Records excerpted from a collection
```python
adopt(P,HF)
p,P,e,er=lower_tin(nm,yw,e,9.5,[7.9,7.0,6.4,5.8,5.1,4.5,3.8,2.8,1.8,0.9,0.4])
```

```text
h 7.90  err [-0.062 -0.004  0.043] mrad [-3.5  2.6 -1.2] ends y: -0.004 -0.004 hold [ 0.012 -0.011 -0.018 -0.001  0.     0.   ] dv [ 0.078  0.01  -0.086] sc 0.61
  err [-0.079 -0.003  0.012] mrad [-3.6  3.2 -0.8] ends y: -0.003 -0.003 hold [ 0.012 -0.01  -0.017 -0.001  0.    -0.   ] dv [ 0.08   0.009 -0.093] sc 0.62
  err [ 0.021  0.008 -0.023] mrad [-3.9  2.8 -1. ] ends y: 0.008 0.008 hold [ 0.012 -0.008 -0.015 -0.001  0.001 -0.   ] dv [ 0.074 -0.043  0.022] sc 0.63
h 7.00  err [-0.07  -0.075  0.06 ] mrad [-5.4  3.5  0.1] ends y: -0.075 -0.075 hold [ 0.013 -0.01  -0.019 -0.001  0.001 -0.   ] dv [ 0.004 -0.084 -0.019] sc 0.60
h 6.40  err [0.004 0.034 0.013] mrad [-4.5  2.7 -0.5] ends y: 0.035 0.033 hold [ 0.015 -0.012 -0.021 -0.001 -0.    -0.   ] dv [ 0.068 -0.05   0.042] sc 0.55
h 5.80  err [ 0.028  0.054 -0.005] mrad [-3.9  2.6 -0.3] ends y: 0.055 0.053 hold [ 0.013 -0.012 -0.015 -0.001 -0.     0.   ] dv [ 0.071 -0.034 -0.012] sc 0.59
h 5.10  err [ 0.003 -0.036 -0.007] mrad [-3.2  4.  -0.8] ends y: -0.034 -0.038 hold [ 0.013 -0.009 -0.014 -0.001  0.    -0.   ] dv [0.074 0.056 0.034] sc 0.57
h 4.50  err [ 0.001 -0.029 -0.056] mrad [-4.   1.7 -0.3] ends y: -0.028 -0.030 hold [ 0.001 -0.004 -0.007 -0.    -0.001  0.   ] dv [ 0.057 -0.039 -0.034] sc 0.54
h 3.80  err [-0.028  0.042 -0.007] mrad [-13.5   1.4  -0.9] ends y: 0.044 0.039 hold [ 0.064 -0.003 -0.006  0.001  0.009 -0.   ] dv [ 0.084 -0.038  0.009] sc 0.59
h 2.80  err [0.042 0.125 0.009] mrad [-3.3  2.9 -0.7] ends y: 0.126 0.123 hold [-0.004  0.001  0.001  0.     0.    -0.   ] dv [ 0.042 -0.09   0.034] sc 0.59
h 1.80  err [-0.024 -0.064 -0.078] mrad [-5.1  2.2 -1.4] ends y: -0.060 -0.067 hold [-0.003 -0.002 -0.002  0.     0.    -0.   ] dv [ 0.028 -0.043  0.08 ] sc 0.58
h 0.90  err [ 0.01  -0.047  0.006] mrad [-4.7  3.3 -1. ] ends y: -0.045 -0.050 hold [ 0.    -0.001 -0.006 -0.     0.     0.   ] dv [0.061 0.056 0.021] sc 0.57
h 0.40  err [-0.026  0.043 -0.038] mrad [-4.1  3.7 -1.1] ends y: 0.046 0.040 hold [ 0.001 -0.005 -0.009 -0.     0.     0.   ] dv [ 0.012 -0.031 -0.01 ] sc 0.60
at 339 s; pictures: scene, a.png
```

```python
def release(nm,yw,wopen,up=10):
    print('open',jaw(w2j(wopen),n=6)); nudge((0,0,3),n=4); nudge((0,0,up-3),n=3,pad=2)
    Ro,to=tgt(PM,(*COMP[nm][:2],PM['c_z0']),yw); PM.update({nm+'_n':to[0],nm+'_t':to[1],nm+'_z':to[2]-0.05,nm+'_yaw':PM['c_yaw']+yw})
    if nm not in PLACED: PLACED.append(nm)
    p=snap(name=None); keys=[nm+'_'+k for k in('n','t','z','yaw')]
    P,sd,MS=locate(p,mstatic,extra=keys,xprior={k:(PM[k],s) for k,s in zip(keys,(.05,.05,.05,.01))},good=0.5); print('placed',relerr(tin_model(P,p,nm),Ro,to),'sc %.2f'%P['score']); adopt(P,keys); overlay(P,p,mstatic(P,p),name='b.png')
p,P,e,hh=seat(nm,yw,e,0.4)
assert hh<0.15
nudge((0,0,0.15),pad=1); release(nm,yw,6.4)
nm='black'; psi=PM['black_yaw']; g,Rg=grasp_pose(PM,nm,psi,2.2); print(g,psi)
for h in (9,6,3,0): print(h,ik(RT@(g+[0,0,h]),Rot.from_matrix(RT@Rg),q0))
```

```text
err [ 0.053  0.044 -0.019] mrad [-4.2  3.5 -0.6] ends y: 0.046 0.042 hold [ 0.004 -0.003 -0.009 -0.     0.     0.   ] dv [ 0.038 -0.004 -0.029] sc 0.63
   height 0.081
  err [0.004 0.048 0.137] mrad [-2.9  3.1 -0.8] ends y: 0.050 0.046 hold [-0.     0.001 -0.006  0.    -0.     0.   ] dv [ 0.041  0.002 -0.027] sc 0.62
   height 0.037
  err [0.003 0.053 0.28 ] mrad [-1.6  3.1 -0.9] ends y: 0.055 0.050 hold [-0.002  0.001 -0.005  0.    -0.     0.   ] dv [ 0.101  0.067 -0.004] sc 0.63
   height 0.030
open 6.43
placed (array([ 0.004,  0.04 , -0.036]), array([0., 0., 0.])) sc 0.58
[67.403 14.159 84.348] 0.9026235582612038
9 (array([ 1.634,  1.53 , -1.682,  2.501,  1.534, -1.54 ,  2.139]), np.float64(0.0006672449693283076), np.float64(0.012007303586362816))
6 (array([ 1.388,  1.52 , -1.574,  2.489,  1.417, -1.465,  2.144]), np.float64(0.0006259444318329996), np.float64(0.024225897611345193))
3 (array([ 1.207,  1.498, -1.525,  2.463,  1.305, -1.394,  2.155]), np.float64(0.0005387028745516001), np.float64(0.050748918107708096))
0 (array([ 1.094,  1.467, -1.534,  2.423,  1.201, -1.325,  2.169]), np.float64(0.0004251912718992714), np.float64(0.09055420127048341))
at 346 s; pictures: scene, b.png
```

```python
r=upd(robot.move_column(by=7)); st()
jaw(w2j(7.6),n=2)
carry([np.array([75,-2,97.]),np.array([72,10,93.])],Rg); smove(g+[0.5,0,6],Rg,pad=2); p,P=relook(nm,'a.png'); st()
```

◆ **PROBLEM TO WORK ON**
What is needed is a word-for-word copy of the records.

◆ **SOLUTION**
```python
adopt(P,HF)
p,P,e,er=lower_tin(nm,yw,e,9.5,[7.9,7.0,6.4,5.8,5.1,4.5,3.8,2.8,1.8,0.9,0.4])
```

```text
h 7.90  err [-0.062 -0.004  0.043] mrad [-3.5  2.6 -1.2] ends y: -0.004 -0.004 hold [ 0.012 -0.011 -0.018 -0.001  0.     0.   ] dv [ 0.078  0.01  -0.086] sc 0.61
  err [-0.079 -0.003  0.012] mrad [-3.6  3.2 -0.8] ends y: -0.003 -0.003 hold [ 0.012 -0.01  -0.017 -0.001  0.    -0.   ] dv [ 0.08   0.009 -0.093] sc 0.62
  err [ 0.021  0.008 -0.023] mrad [-3.9  2.8 -1. ] ends y: 0.008 0.008 hold [ 0.012 -0.008 -0.015 -0.001  0.001 -0.   ] dv [ 0.074 -0.043  0.022] sc 0.63
h 7.00  err [-0.07  -0.075  0.06 ] mrad [-5.4  3.5  0.1] ends y: -0.075 -0.075 hold [ 0.013 -0.01  -0.019 -0.001  0.001 -0.   ] dv [ 0.004 -0.084 -0.019] sc 0.60
h 6.40  err [0.004 0.034 0.013] mrad [-4.5  2.7 -0.5] ends y: 0.035 0.033 hold [ 0.015 -0.012 -0.021 -0.001 -0.    -0.   ] dv [ 0.068 -0.05   0.042] sc 0.55
h 5.80  err [ 0.028  0.054 -0.005] mrad [-3.9  2.6 -0.3] ends y: 0.055 0.053 hold [ 0.013 -0.012 -0.015 -0.001 -0.     0.   ] dv [ 0.071 -0.034 -0.012] sc 0.59
h 5.10  err [ 0.003 -0.036 -0.007] mrad [-3.2  4.  -0.8] ends y: -0.034 -0.038 hold [ 0.013 -0.009 -0.014 -0.001  0.    -0.   ] dv [0.074 0.056 0.034] sc 0.57
h 4.50  err [ 0.001 -0.029 -0.056] mrad [-4.   1.7 -0.3] ends y: -0.028 -0.030 hold [ 0.001 -0.004 -0.007 -0.    -0.001  0.   ] dv [ 0.057 -0.039 -0.034] sc 0.54
h 3.80  err [-0.028  0.042 -0.007] mrad [-13.5   1.4  -0.9] ends y: 0.044 0.039 hold [ 0.064 -0.003 -0.006  0.001  0.009 -0.   ] dv [ 0.084 -0.038  0.009] sc 0.59
h 2.80  err [0.042 0.125 0.009] mrad [-3.3  2.9 -0.7] ends y: 0.126 0.123 hold [-0.004  0.001  0.001  0.     0.    -0.   ] dv [ 0.042 -0.09   0.034] sc 0.59
h 1.80  err [-0.024 -0.064 -0.078] mrad [-5.1  2.2 -1.4] ends y: -0.060 -0.067 hold [-0.003 -0.002 -0.002  0.     0.    -0.   ] dv [ 0.028 -0.043  0.08 ] sc 0.58
h 0.90  err [ 0.01  -0.047  0.006] mrad [-4.7  3.3 -1. ] ends y: -0.045 -0.050 hold [ 0.    -0.001 -0.006 -0.     0.     0.   ] dv [0.061 0.056 0.021] sc 0.57
h 0.40  err [-0.026  0.043 -0.038] mrad [-4.1  3.7 -1.1] ends y: 0.046 0.040 hold [ 0.001 -0.005 -0.009 -0.     0.     0.   ] dv [ 0.012 -0.031 -0.01 ] sc 0.60
at 339 s; pictures: scene, a.png
```

```python
def release(nm,yw,wopen,up=10):
    print('open',jaw(w2j(wopen),n=6)); nudge((0,0,3),n=4); nudge((0,0,up-3),n=3,pad=2)
    Ro,to=tgt(PM,(*COMP[nm][:2],PM['c_z0']),yw); PM.update({nm+'_n':to[0],nm+'_t':to[1],nm+'_z':to[2]-0.05,nm+'_yaw':PM['c_yaw']+yw})
    if nm not in PLACED: PLACED.append(nm)
    p=snap(name=None); keys=[nm+'_'+k for k in('n','t','z','yaw')]
    P,sd,MS=locate(p,mstatic,extra=keys,xprior={k:(PM[k],s) for k,s in zip(keys,(.05,.05,.05,.01))},good=0.5); print('placed',relerr(tin_model(P,p,nm),Ro,to),'sc %.2f'%P['score']); adopt(P,keys); overlay(P,p,mstatic(P,p),name='b.png')
p,P,e,hh=seat(nm,yw,e,0.4)
assert hh<0.15
nudge((0,0,0.15),pad=1); release(nm,yw,6.4)
nm='black'; psi=PM['black_yaw']; g,Rg=grasp_pose(PM,nm,psi,2.2); print(g,psi)
for h in (9,6,3,0): print(h,ik(RT@(g+[0,0,h]),Rot.from_matrix(RT@Rg),q0))
```

```text
err [ 0.053  0.044 -0.019] mrad [-4.2  3.5 -0.6] ends y: 0.046 0.042 hold [ 0.004 -0.003 -0.009 -0.     0.     0.   ] dv [ 0.038 -0.004 -0.029] sc 0.63
   height 0.081
  err [0.004 0.048 0.137] mrad [-2.9  3.1 -0.8] ends y: 0.050 0.046 hold [-0.     0.001 -0.006  0.    -0.     0.   ] dv [ 0.041  0.002 -0.027] sc 0.62
   height 0.037
  err [0.003 0.053 0.28 ] mrad [-1.6  3.1 -0.9] ends y: 0.055 0.050 hold [-0.002  0.001 -0.005  0.    -0.     0.   ] dv [ 0.101  0.067 -0.004] sc 0.63
   height 0.030
open 6.43
placed (array([ 0.004,  0.04 , -0.036]), array([0., 0., 0.])) sc 0.58
[67.403 14.159 84.348] 0.9026235582612038
9 (array([ 1.634,  1.53 , -1.682,  2.501,  1.534, -1.54 ,  2.139]), np.float64(0.0006672449693283076), np.float64(0.012007303586362816))
6 (array([ 1.388,  1.52 , -1.574,  2.489,  1.417, -1.465,  2.144]), np.float64(0.0006259444318329996), np.float64(0.024225897611345193))
3 (array([ 1.207,  1.498, -1.525,  2.463,  1.305, -1.394,  2.155]), np.float64(0.0005387028745516001), np.float64(0.050748918107708096))
0 (array([ 1.094,  1.467, -1.534,  2.423,  1.201, -1.325,  2.169]), np.float64(0.0004251912718992714), np.float64(0.09055420127048341))
at 346 s; pictures: scene, b.png
```

```python
r=upd(robot.move_column(by=7)); st()
jaw(w2j(7.6),n=2)
carry([np.array([75,-2,97.]),np.array([72,10,93.])],Rg); smove(g+[0.5,0,6],Rg,pad=2); p,P=relook(nm,'a.png'); st()
```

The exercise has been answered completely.